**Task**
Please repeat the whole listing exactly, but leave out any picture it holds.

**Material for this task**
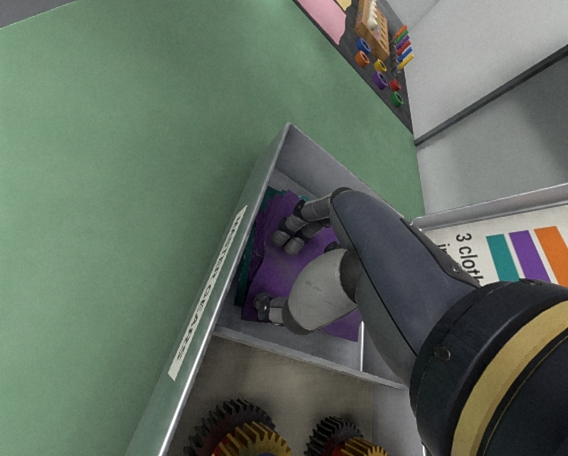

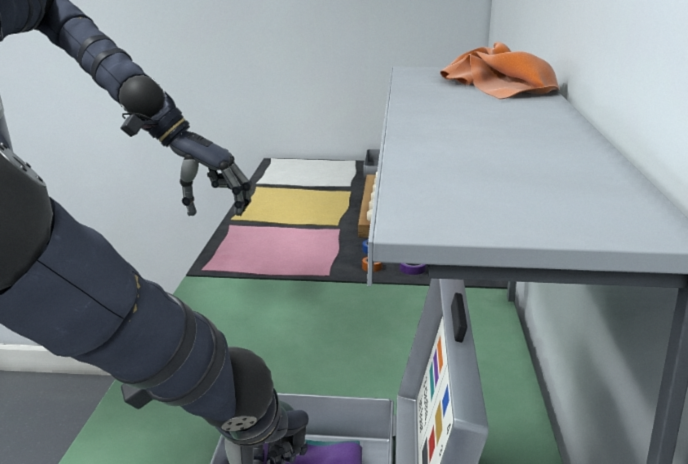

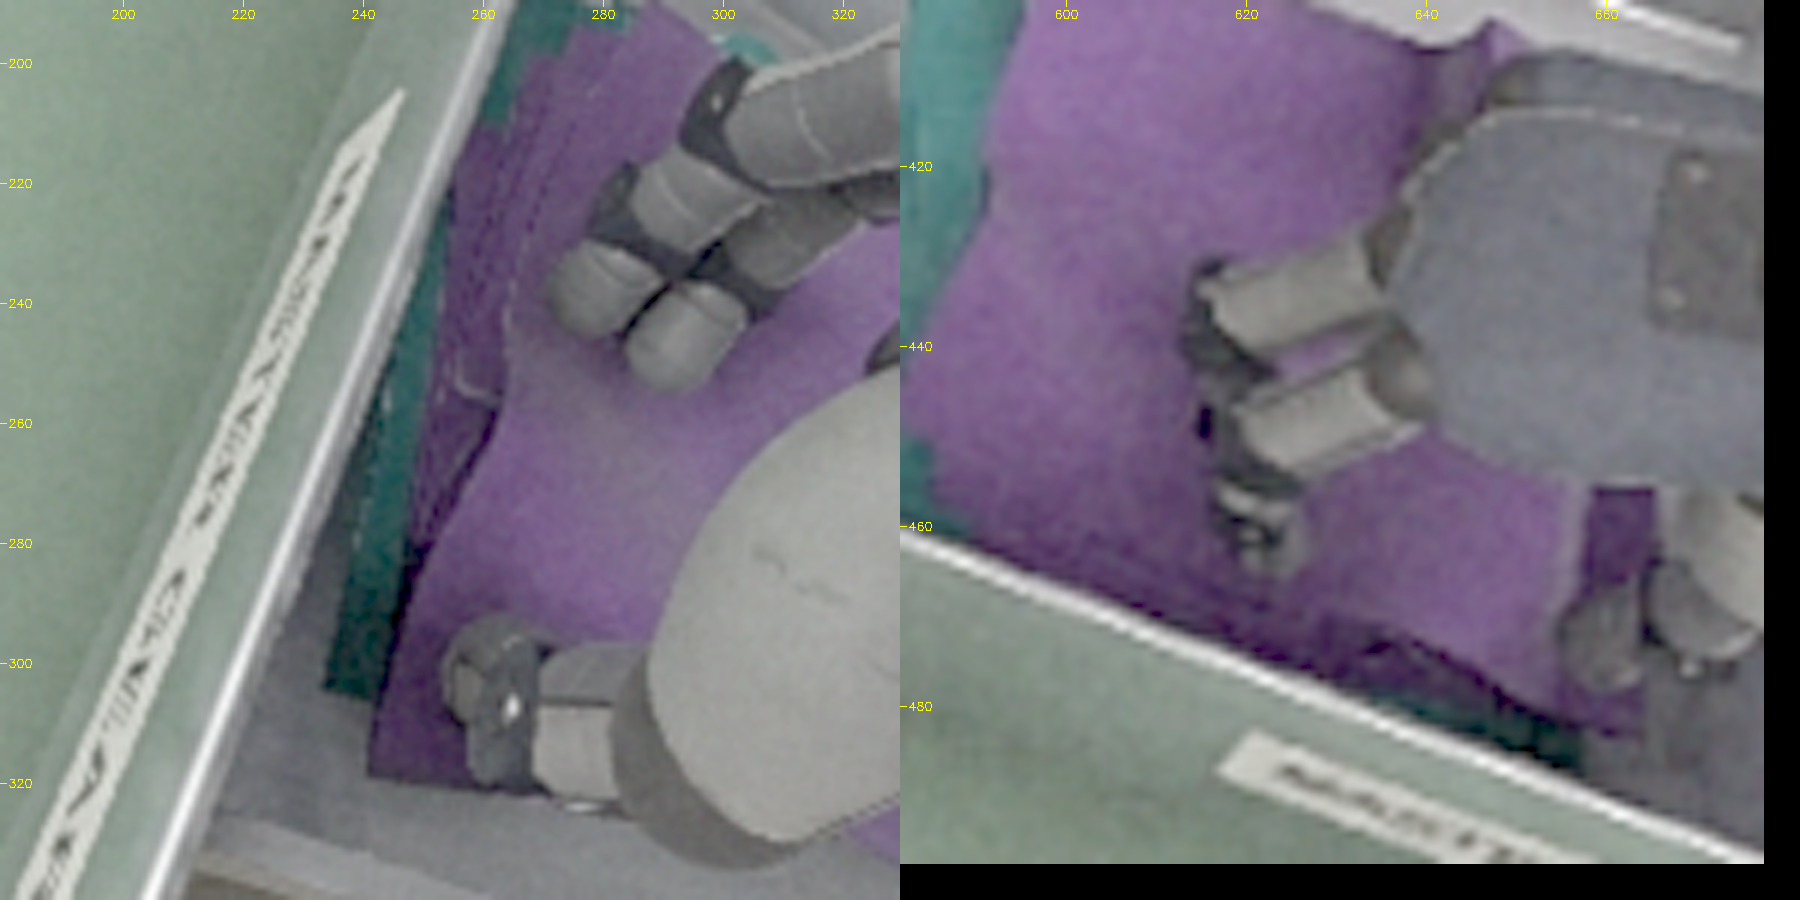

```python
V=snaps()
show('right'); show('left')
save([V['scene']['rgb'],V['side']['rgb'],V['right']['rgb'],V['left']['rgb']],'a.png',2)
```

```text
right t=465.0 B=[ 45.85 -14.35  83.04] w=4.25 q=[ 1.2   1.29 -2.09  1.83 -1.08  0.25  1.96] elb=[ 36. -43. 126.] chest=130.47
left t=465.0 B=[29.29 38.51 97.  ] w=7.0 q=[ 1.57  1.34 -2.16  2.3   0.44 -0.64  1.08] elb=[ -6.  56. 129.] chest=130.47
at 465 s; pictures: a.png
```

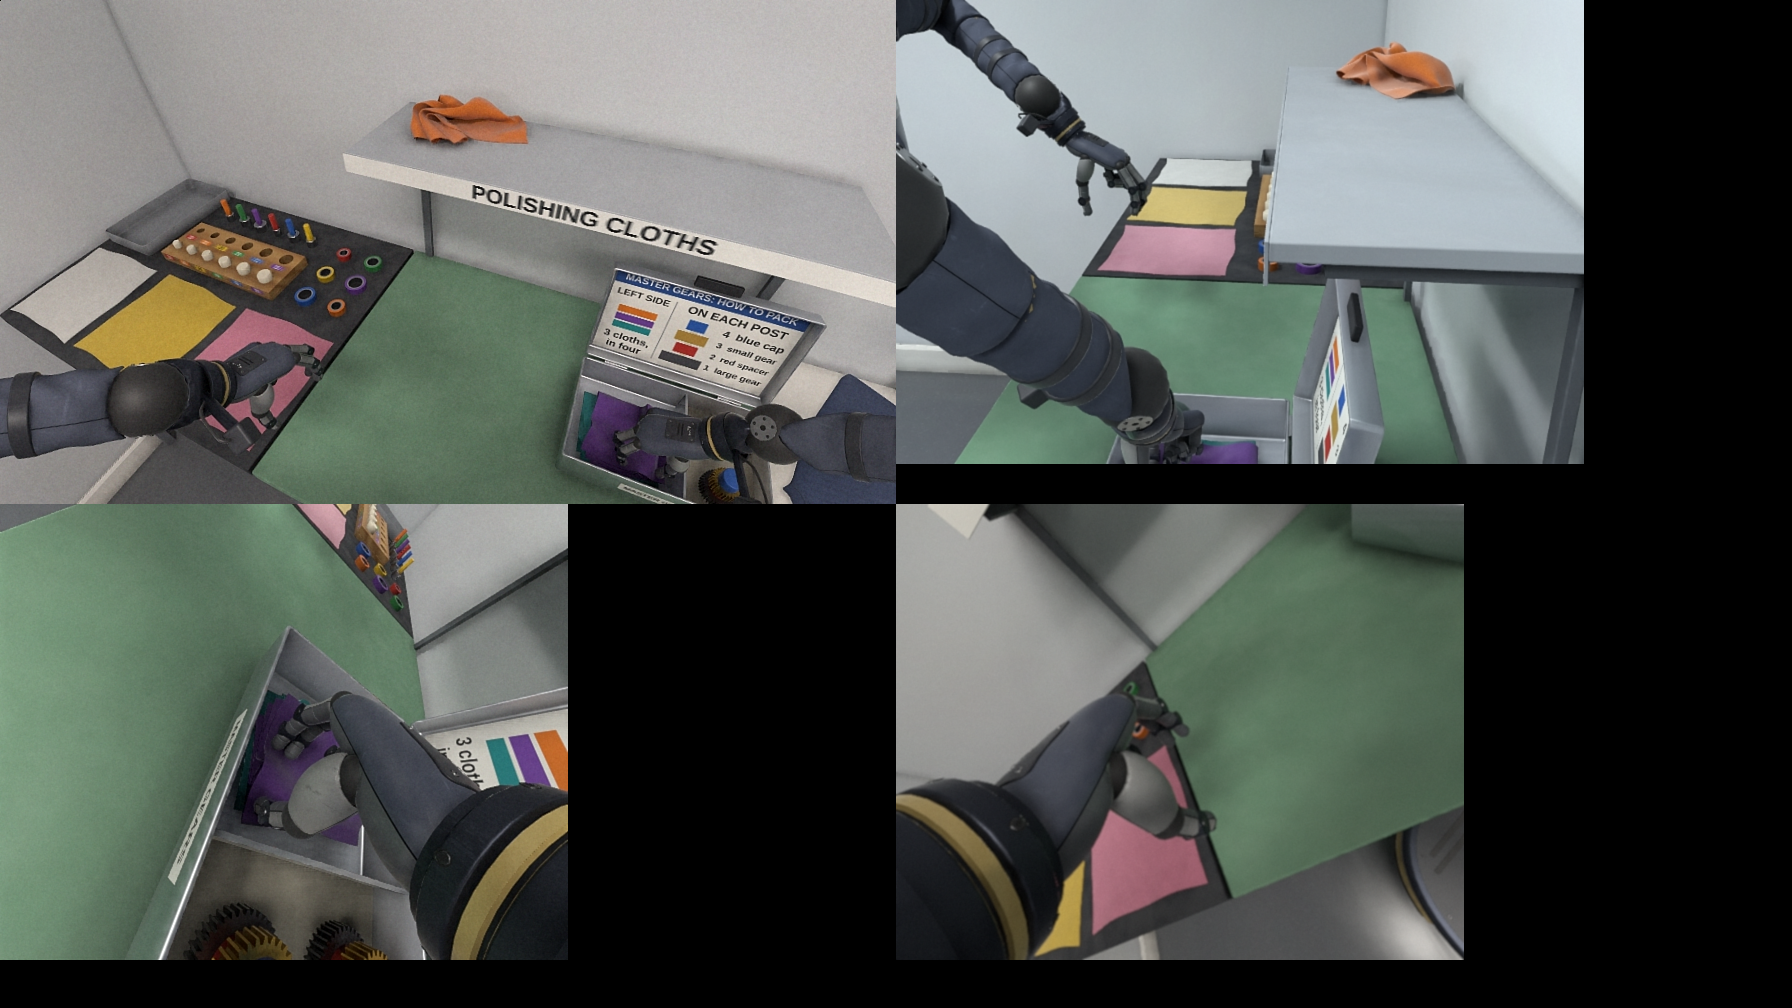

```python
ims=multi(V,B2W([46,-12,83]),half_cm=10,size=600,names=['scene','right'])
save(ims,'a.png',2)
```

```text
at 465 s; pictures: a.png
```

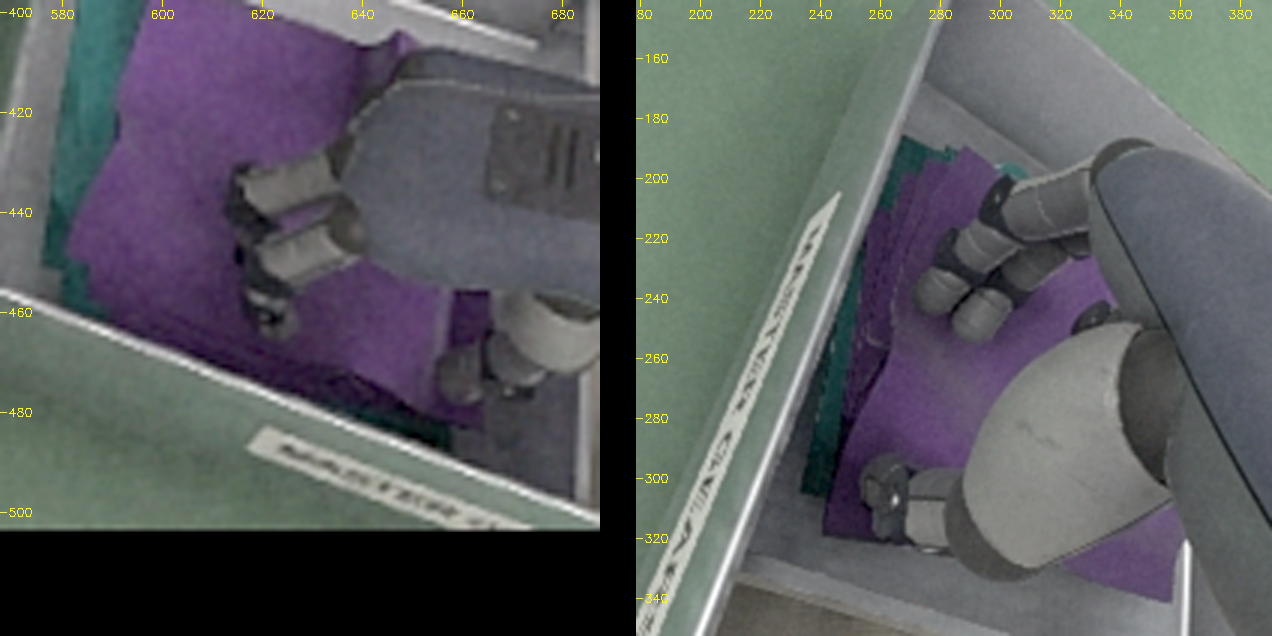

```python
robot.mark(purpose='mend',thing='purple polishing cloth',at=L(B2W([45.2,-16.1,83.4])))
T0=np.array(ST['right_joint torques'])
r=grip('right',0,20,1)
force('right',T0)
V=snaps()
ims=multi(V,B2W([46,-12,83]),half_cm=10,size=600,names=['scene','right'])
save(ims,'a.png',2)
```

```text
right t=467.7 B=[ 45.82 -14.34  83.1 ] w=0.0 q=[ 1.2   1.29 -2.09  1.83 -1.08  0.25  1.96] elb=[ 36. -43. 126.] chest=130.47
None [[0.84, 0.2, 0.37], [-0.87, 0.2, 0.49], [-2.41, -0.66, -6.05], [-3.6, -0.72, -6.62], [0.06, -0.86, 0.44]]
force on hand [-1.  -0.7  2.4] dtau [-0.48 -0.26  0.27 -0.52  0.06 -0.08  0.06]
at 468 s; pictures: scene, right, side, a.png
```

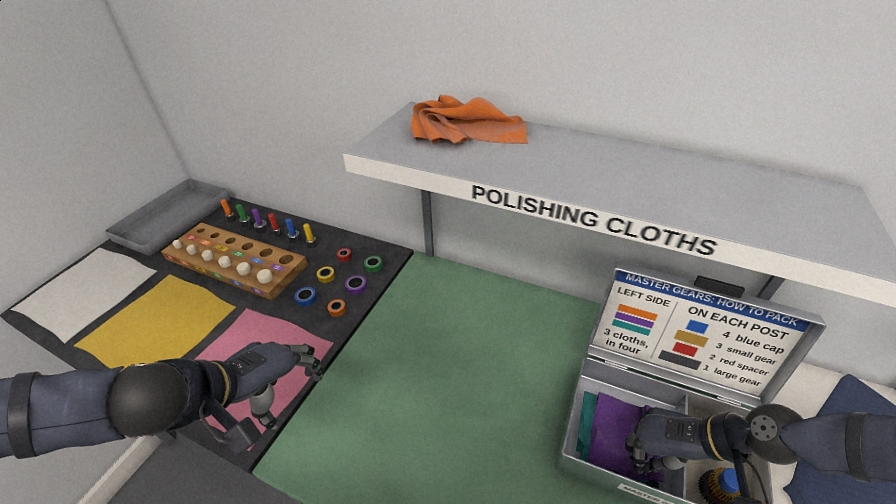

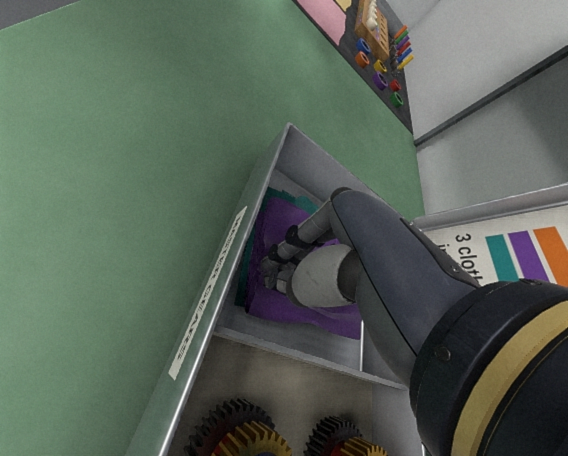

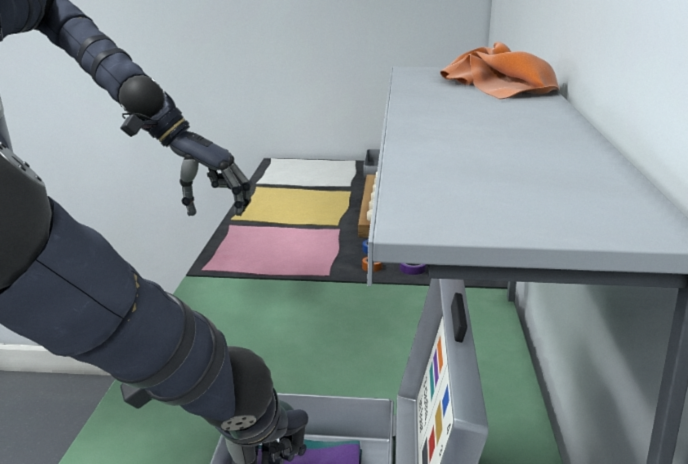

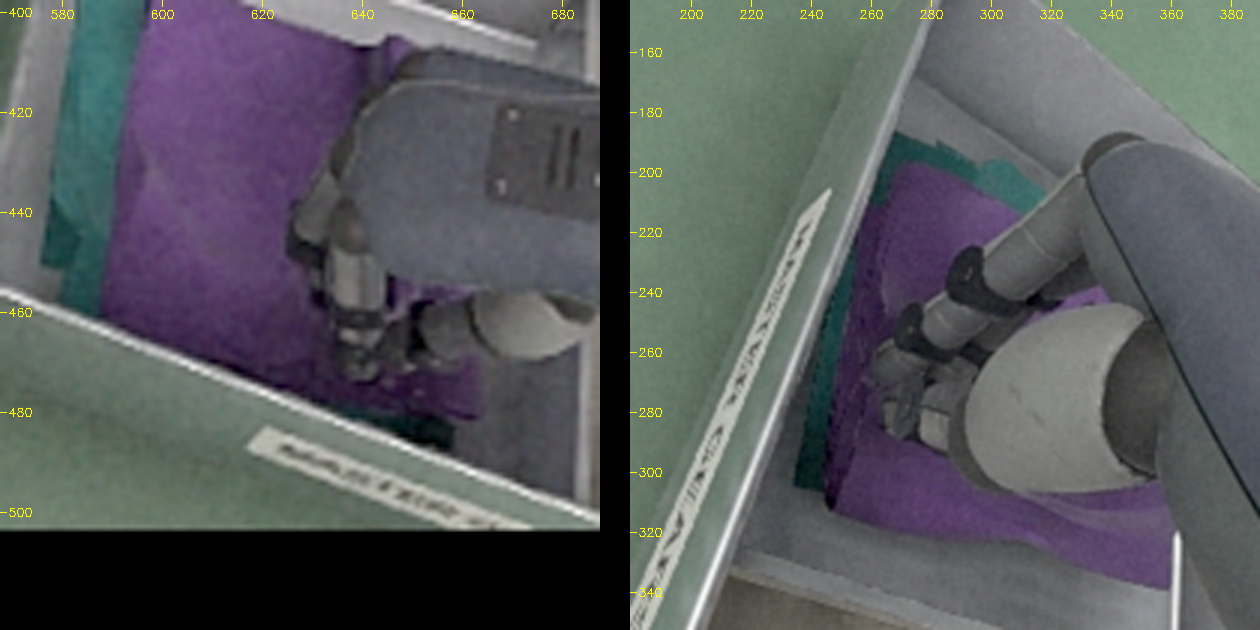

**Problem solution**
```python
V=snaps()
show('right'); show('left')
save([V['scene']['rgb'],V['side']['rgb'],V['right']['rgb'],V['left']['rgb']],'a.png',2)
```

```text
right t=465.0 B=[ 45.85 -14.35  83.04] w=4.25 q=[ 1.2   1.29 -2.09  1.83 -1.08  0.25  1.96] elb=[ 36. -43. 126.] chest=130.47
left t=465.0 B=[29.29 38.51 97.  ] w=7.0 q=[ 1.57  1.34 -2.16  2.3   0.44 -0.64  1.08] elb=[ -6.  56. 129.] chest=130.47
at 465 s; pictures: a.png
```


```python
ims=multi(V,B2W([46,-12,83]),half_cm=10,size=600,names=['scene','right'])
save(ims,'a.png',2)
```

```text
at 465 s; pictures: a.png
```


```python
robot.mark(purpose='mend',thing='purple polishing cloth',at=L(B2W([45.2,-16.1,83.4])))
T0=np.array(ST['right_joint torques'])
r=grip('right',0,20,1)
force('right',T0)
V=snaps()
ims=multi(V,B2W([46,-12,83]),half_cm=10,size=600,names=['scene','right'])
save(ims,'a.png',2)
```

```text
right t=467.7 B=[ 45.82 -14.34  83.1 ] w=0.0 q=[ 1.2   1.29 -2.09  1.83 -1.08  0.25  1.96] elb=[ 36. -43. 126.] chest=130.47
None [[0.84, 0.2, 0.37], [-0.87, 0.2, 0.49], [-2.41, -0.66, -6.05], [-3.6, -0.72, -6.62], [0.06, -0.86, 0.44]]
force on hand [-1.  -0.7  2.4] dtau [-0.48 -0.26  0.27 -0.52  0.06 -0.08  0.06]
at 468 s; pictures: scene, right, side, a.png
```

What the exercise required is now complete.